The example consists of 15000 inverters connected in series.

import time
from myhdl import block
from myhdl import always_comb, Signal
from myhdl import modbv


@block
def inverter(inp, outp):

    s1 = Signal(modbv(0)[1:])

    @always_comb
    def c():
        s1.next = not inp

    @always_comb
    def c2():
        outp.next = s1 

    return c,c2

@block
def inverters(inp,outp,nr_inverters=1):
    i_invs = []
    s = [Signal(modbv(0)[1:]) for i in range(nr_inverters)]
    sprev = inp
    for i in range(nr_inverters):
        i_invs.append( inverter(sprev,s[i]))
        sprev = s[i]
    @always_comb
    def conn():
        outp.next = sprev
    return i_invs,conn

@block
def top(inp,outp):
    inv = Signal(modbv()[1:])

    i_inv1 = inverter( inp, inv )
    i_invs = inverters(inv, outp,15000)

    return i_inv1, i_invs

if __name__ == '__main__':

    inp = Signal(modbv(0)[1:])
    outp = Signal(modbv()[1:])

    t0 = time.time()
    i_top = top(inp,outp)
    t1 = time.time()

    i_top.convert()
    t2 = time.time()
    print 'elab time:',t1-t0
    print 'gen  time:',t2-t1

@kranerup thanks for sharing this issue and an example. I have not encountered memory issues during conversion, however I haven’t looked at the amount of memory used either.

I don’t know if anyone has much bandwidth right now to look at this issue, but it is something that I would like to understand and improve if possible.

@cfelton
I had a quick look at it.
I used CPython 2.7.16 and vprof for profiling.
I used 1500 inverters.

MyHDL 0.8 used about 27MB
MyHDL 0.10 used about 43MB

Here are the most used resources :

objects MyHL 0.8 MyHDL 0.10 remark for 0.10
type dict 13823 33233
type tuple 11008 7925
class myhdl._intbv.intbv 9012 18018 (myhdl._modbv.modbv)
type instancemethod 6028 15016
type set 6011 9017
type list 4577 10595
type cell 4506 4505
type function 4497 3790
class myhdl._Signal._Signal 3004 6006
class myhdl._Signal._WaiterList 3004 6006
class myhdl._Signal._NegedgeWaiterList 3004 6006
type generator 3004 3004
class myhdl._Signal._PosedgeWaiterList 3004 6006
class myhdl._always_comb._AlwaysComb 3003 3003
class myhdl._Waiter._SignalWaiter 3003 None
class myhdl._extractHierarchy._Instance 1503 None
type weakref 234 243
type type 231 238
type classobj 130 13

Looks similar to what I got from Heapy. The dict that consumed most according to Heapy was the symdict in the _Instantiator class.

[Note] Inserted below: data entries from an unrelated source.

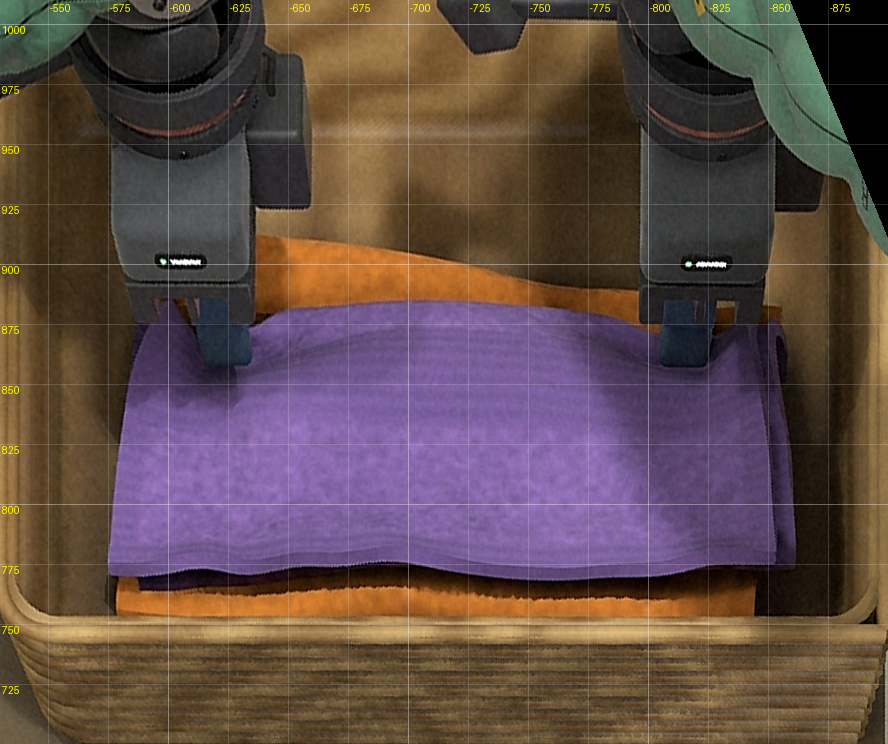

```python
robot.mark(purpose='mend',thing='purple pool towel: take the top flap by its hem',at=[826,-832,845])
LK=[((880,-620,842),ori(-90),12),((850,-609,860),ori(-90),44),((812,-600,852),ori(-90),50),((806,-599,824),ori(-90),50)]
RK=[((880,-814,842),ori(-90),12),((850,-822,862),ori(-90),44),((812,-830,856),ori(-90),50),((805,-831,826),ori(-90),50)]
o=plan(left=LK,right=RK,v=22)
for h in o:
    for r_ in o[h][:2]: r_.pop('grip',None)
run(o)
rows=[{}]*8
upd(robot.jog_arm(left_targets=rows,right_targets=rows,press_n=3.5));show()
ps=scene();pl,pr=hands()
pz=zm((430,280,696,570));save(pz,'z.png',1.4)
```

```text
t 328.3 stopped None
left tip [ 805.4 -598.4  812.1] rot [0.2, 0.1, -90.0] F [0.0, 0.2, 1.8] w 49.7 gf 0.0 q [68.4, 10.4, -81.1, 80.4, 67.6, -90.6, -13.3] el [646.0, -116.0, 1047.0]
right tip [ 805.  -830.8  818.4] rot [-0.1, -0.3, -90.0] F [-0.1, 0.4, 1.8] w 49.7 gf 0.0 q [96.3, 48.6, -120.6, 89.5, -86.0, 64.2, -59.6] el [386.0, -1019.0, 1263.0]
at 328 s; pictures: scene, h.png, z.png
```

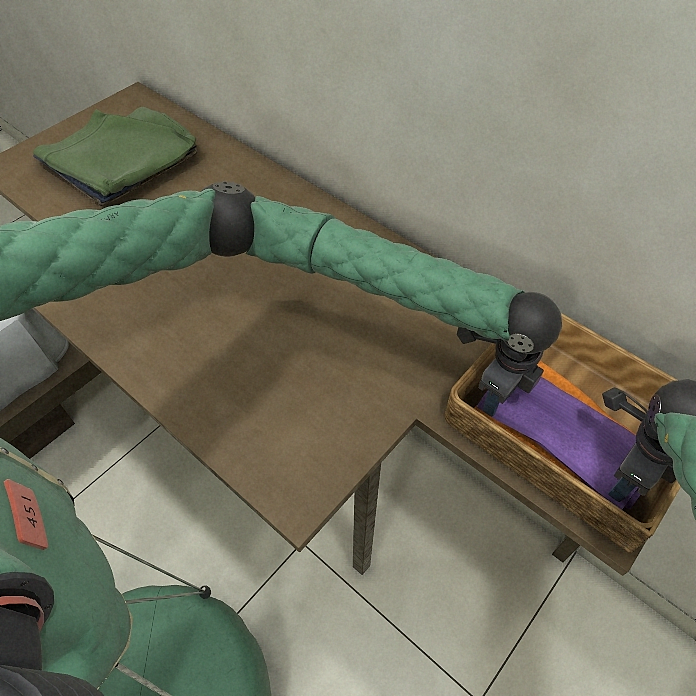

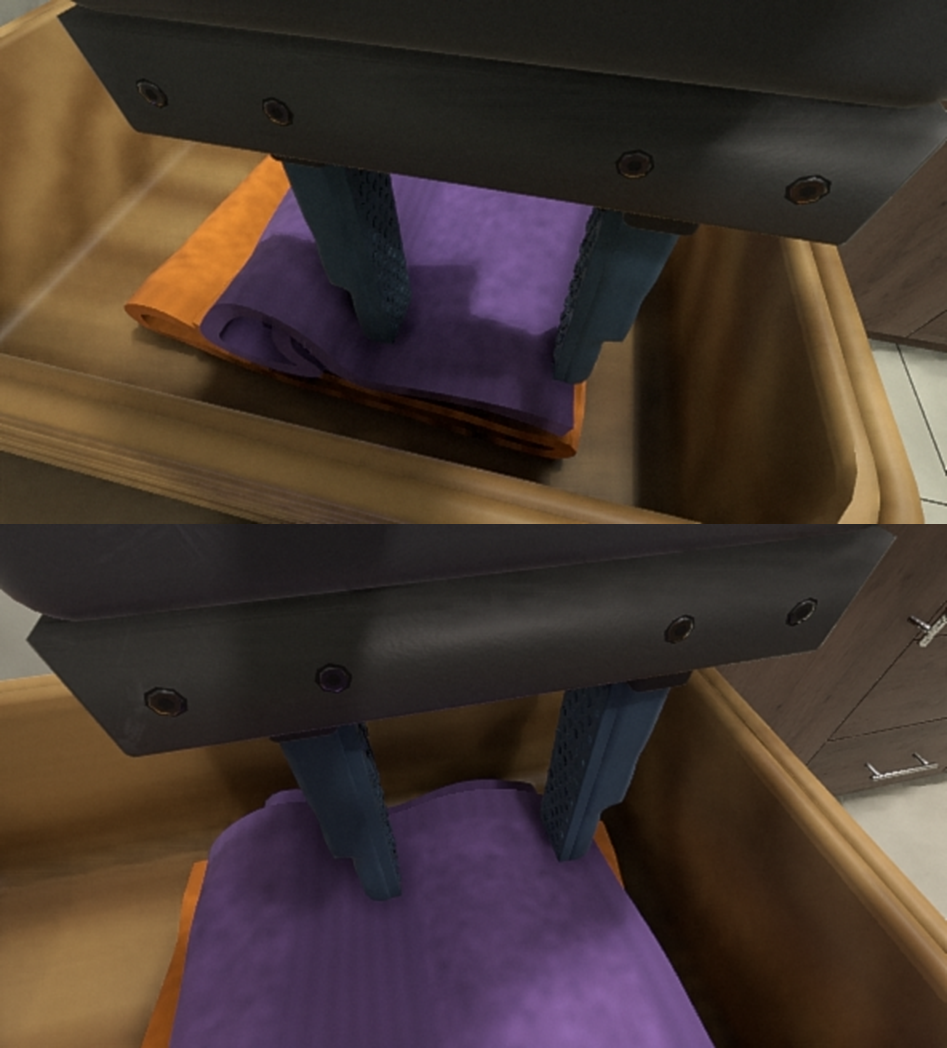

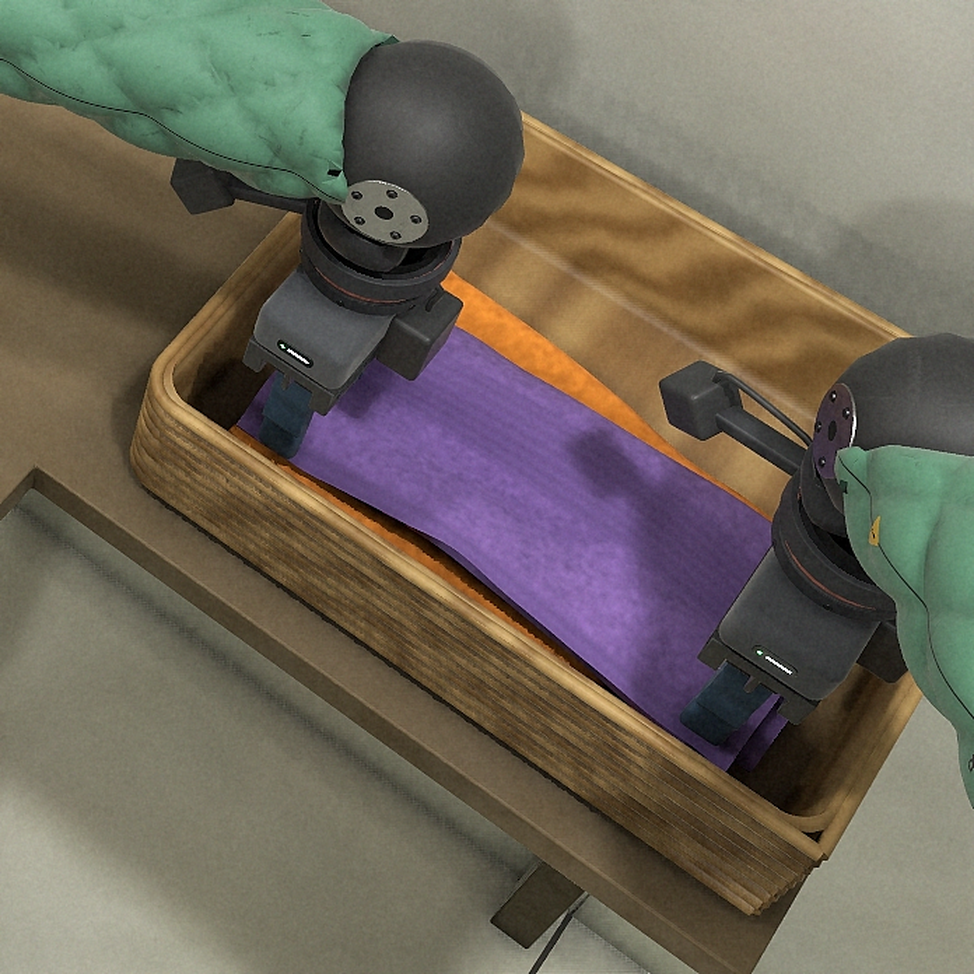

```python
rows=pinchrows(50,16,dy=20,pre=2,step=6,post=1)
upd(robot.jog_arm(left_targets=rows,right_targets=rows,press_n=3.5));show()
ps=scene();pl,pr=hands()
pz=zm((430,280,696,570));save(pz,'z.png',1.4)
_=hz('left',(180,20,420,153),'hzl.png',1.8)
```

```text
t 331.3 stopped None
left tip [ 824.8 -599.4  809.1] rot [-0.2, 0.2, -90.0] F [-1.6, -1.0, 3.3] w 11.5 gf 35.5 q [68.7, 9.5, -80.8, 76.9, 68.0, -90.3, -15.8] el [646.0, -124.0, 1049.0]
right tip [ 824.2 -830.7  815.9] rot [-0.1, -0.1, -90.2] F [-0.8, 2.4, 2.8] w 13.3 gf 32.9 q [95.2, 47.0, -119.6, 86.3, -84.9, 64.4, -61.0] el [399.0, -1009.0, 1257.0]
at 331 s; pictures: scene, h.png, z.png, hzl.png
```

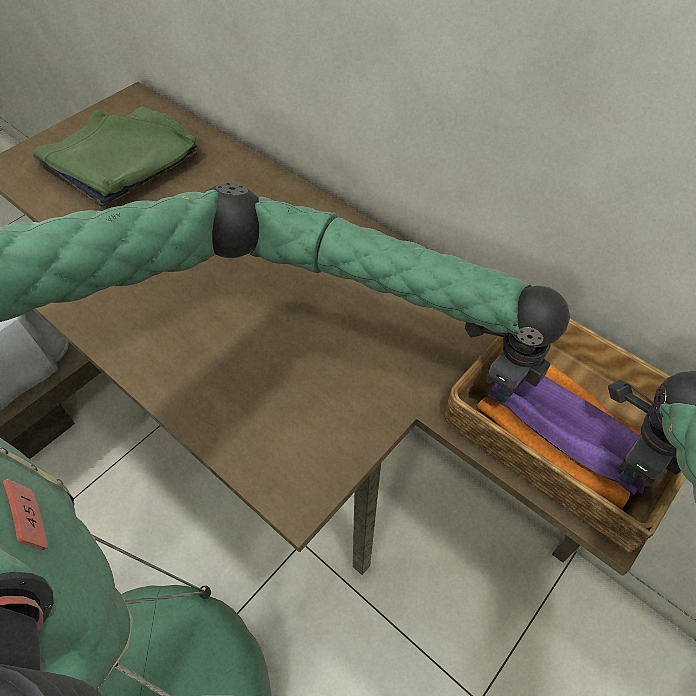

I tried various tricks to make it more efficient like replace the dict with a list (very cpu-inefficient of course), pruning unused entries in the dict like __doc__ , __package__ , __name__. That did reduce the memory consumption but I get nowhere near the 0.8 usage.

I think my bottom-up approach is not sufficient. An understanding of how this dict is used and why it is different from 0.8 is probably necessary to get anywhere on this issue.

I don’t know for V0.8 but V0.10 uses a two pass conversion algorithm.
Maybe this is the source of memory consumption difference.

I noticed that the converter actually does three passes, one of them is marked as a workaround. Not that great, I’d say …

I noticed the workaround but didn’t understood its purpose at first read.
However, running a conversion executes MyHDL code twice.